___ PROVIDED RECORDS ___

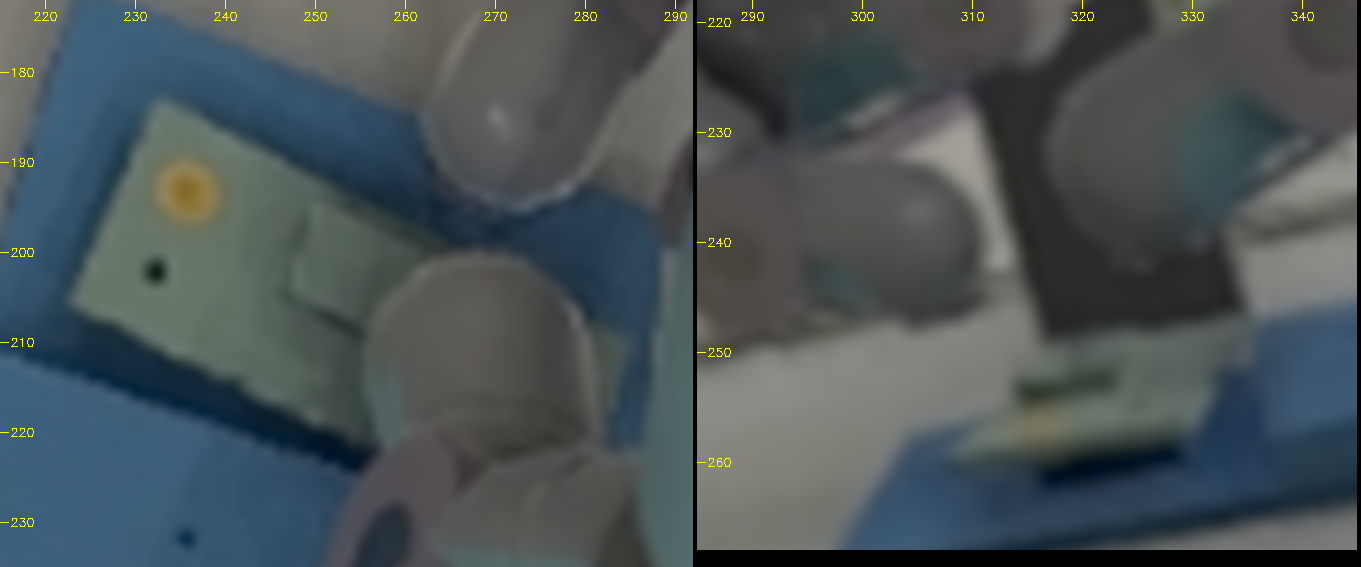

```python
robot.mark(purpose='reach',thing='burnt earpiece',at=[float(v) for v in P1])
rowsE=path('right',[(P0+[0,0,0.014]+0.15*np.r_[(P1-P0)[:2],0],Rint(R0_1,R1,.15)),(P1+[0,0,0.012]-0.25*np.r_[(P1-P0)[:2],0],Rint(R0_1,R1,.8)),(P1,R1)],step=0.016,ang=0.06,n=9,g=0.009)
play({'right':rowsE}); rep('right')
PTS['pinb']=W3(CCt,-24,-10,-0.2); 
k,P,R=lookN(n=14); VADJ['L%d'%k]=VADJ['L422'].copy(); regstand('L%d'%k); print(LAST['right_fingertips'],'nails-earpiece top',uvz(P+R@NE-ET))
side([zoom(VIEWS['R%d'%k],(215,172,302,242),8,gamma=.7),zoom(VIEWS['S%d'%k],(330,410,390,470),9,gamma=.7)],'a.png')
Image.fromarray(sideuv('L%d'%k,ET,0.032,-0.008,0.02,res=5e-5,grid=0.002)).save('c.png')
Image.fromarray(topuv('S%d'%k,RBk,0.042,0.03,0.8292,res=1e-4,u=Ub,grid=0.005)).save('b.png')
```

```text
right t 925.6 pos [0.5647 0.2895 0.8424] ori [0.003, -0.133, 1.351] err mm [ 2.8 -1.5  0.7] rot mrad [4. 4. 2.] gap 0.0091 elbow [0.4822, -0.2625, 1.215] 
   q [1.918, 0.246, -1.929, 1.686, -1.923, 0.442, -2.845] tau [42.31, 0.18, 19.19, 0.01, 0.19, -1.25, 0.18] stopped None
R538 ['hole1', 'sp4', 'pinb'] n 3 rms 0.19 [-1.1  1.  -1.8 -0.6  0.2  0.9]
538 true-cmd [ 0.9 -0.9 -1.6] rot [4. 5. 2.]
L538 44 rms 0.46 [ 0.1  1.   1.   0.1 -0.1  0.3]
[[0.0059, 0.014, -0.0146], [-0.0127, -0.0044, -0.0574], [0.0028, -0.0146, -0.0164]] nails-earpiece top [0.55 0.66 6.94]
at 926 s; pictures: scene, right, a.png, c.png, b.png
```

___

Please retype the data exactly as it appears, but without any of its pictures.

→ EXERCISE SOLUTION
```python
robot.mark(purpose='reach',thing='burnt earpiece',at=[float(v) for v in P1])
rowsE=path('right',[(P0+[0,0,0.014]+0.15*np.r_[(P1-P0)[:2],0],Rint(R0_1,R1,.15)),(P1+[0,0,0.012]-0.25*np.r_[(P1-P0)[:2],0],Rint(R0_1,R1,.8)),(P1,R1)],step=0.016,ang=0.06,n=9,g=0.009)
play({'right':rowsE}); rep('right')
PTS['pinb']=W3(CCt,-24,-10,-0.2); 
k,P,R=lookN(n=14); VADJ['L%d'%k]=VADJ['L422'].copy(); regstand('L%d'%k); print(LAST['right_fingertips'],'nails-earpiece top',uvz(P+R@NE-ET))
side([zoom(VIEWS['R%d'%k],(215,172,302,242),8,gamma=.7),zoom(VIEWS['S%d'%k],(330,410,390,470),9,gamma=.7)],'a.png')
Image.fromarray(sideuv('L%d'%k,ET,0.032,-0.008,0.02,res=5e-5,grid=0.002)).save('c.png')
Image.fromarray(topuv('S%d'%k,RBk,0.042,0.03,0.8292,res=1e-4,u=Ub,grid=0.005)).save('b.png')
```

```text
right t 925.6 pos [0.5647 0.2895 0.8424] ori [0.003, -0.133, 1.351] err mm [ 2.8 -1.5  0.7] rot mrad [4. 4. 2.] gap 0.0091 elbow [0.4822, -0.2625, 1.215] 
   q [1.918, 0.246, -1.929, 1.686, -1.923, 0.442, -2.845] tau [42.31, 0.18, 19.19, 0.01, 0.19, -1.25, 0.18] stopped None
R538 ['hole1', 'sp4', 'pinb'] n 3 rms 0.19 [-1.1  1.  -1.8 -0.6  0.2  0.9]
538 true-cmd [ 0.9 -0.9 -1.6] rot [4. 5. 2.]
L538 44 rms 0.46 [ 0.1  1.   1.   0.1 -0.1  0.3]
[[0.0059, 0.014, -0.0146], [-0.0127, -0.0044, -0.0574], [0.0028, -0.0146, -0.0164]] nails-earpiece top [0.55 0.66 6.94]
at 926 s; pictures: scene, right, a.png, c.png, b.png
```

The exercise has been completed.